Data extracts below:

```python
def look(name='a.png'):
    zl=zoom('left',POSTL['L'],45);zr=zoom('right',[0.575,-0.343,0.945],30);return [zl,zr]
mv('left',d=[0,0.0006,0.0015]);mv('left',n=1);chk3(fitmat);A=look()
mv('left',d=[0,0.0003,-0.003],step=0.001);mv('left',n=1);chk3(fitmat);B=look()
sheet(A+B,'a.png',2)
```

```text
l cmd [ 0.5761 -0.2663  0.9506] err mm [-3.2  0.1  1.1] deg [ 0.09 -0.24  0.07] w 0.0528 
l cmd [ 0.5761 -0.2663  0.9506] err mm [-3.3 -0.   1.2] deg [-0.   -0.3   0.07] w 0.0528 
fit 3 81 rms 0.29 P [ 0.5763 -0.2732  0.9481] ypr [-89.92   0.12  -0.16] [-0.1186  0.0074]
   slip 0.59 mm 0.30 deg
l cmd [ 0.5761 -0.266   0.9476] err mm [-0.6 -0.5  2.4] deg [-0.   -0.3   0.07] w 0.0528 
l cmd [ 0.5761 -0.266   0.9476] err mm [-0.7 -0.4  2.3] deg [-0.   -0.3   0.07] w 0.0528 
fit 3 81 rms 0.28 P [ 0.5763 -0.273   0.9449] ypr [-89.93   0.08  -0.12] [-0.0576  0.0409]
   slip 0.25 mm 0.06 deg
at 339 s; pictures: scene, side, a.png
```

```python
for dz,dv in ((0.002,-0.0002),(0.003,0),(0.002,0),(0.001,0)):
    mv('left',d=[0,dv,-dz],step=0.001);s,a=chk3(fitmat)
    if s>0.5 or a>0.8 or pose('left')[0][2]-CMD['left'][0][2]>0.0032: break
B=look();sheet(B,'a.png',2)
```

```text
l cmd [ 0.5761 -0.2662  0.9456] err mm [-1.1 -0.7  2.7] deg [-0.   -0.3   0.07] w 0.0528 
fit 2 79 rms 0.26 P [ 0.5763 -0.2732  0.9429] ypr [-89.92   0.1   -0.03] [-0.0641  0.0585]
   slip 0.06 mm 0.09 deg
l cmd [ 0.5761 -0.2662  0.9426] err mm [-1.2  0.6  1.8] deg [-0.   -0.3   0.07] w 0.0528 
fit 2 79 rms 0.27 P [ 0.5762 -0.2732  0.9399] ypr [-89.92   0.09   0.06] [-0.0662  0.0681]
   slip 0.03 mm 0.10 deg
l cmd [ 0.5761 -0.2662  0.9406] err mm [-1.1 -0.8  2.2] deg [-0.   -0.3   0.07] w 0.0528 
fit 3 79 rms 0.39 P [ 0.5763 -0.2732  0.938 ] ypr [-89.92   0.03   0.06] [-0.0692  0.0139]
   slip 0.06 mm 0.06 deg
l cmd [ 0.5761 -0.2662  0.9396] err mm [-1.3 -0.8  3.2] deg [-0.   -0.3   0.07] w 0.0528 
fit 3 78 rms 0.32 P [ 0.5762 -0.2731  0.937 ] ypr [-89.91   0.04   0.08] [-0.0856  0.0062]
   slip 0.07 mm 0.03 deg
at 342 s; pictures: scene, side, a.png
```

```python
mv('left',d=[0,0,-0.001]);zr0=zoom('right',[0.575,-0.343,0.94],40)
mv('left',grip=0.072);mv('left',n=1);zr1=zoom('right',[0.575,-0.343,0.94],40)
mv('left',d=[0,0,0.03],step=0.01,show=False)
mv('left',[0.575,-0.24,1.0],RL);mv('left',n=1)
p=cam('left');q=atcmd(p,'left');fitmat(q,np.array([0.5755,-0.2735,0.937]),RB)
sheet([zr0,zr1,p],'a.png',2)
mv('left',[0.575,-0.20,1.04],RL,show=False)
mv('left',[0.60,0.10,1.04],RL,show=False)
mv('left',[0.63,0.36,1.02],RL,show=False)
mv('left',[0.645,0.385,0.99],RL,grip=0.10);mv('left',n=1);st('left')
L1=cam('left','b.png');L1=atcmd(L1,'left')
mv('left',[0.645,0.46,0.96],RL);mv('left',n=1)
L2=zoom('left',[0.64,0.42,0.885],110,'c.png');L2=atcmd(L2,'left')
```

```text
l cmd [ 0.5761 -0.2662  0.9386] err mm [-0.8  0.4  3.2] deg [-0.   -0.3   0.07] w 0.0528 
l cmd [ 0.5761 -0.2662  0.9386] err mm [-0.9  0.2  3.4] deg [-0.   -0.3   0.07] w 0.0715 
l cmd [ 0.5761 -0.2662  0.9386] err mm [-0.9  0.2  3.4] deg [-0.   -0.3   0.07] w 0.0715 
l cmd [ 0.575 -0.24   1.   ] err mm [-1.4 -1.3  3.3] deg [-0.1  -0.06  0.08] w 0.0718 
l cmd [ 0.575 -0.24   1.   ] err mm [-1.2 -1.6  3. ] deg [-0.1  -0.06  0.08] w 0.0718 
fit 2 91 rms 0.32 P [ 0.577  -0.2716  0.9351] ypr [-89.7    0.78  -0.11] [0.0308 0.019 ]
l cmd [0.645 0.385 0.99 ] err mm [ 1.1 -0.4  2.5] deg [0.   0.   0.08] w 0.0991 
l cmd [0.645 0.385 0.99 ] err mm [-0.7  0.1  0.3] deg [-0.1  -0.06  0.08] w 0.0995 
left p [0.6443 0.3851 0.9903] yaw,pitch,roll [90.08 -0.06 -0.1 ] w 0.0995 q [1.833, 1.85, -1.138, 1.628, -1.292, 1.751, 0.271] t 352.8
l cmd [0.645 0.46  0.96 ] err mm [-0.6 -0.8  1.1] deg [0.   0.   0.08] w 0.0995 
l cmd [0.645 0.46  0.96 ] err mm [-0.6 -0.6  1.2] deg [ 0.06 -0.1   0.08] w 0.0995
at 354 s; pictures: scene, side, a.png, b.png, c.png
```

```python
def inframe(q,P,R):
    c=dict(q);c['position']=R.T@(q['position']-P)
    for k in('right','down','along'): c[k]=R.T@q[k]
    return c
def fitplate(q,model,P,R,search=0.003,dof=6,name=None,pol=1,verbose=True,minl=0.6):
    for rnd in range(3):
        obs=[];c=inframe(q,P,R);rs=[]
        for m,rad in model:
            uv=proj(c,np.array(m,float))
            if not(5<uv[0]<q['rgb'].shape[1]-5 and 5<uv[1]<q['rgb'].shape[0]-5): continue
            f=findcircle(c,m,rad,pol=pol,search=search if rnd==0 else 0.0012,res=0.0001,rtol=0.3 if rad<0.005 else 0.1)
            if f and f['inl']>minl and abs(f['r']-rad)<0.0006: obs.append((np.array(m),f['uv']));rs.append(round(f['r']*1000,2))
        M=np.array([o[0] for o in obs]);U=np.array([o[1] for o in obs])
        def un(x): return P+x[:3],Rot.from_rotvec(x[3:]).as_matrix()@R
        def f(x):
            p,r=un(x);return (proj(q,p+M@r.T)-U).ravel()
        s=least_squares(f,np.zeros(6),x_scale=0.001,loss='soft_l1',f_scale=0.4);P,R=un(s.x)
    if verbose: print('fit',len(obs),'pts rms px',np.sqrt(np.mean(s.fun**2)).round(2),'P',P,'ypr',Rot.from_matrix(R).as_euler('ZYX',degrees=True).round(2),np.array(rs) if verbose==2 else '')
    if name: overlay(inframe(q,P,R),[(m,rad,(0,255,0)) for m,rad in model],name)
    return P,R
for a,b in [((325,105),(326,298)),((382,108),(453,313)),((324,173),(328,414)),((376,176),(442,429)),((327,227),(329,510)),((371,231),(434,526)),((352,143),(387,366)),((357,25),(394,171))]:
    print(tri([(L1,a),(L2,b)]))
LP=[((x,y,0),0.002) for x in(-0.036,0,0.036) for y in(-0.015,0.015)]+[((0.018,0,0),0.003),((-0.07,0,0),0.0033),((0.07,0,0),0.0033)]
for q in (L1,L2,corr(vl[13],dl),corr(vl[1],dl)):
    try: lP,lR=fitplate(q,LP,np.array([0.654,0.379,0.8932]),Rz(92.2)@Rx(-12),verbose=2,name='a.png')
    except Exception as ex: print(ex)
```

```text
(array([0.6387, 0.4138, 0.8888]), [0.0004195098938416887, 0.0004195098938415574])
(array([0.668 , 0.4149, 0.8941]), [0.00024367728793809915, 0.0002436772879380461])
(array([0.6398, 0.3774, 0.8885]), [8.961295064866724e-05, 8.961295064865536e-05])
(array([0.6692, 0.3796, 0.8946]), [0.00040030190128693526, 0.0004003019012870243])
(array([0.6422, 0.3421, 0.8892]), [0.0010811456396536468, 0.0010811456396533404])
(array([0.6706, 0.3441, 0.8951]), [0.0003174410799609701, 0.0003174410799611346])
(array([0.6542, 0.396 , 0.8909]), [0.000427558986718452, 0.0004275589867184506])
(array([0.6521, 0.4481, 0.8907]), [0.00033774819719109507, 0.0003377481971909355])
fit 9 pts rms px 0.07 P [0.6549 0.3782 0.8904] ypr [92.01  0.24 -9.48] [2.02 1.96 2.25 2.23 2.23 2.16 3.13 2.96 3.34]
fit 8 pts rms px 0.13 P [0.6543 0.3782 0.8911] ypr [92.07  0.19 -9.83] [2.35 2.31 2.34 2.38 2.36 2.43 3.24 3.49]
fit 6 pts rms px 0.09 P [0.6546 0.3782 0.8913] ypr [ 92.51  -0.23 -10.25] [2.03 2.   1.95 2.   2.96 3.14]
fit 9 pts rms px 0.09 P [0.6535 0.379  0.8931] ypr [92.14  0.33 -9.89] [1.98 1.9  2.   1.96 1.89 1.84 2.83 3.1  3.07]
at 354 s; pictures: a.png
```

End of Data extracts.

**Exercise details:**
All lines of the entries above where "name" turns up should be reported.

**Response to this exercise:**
def look(name='a.png'):
def fitplate(q,model,P,R,search=0.003,dof=6,name=None,pol=1,verbose=True,minl=0.6):
    if name: overlay(inframe(q,P,R),[(m,rad,(0,255,0)) for m,rad in model],name)
    try: lP,lR=fitplate(q,LP,np.array([0.654,0.379,0.8932]),Rz(92.2)@Rx(-12),verbose=2,name='a.png')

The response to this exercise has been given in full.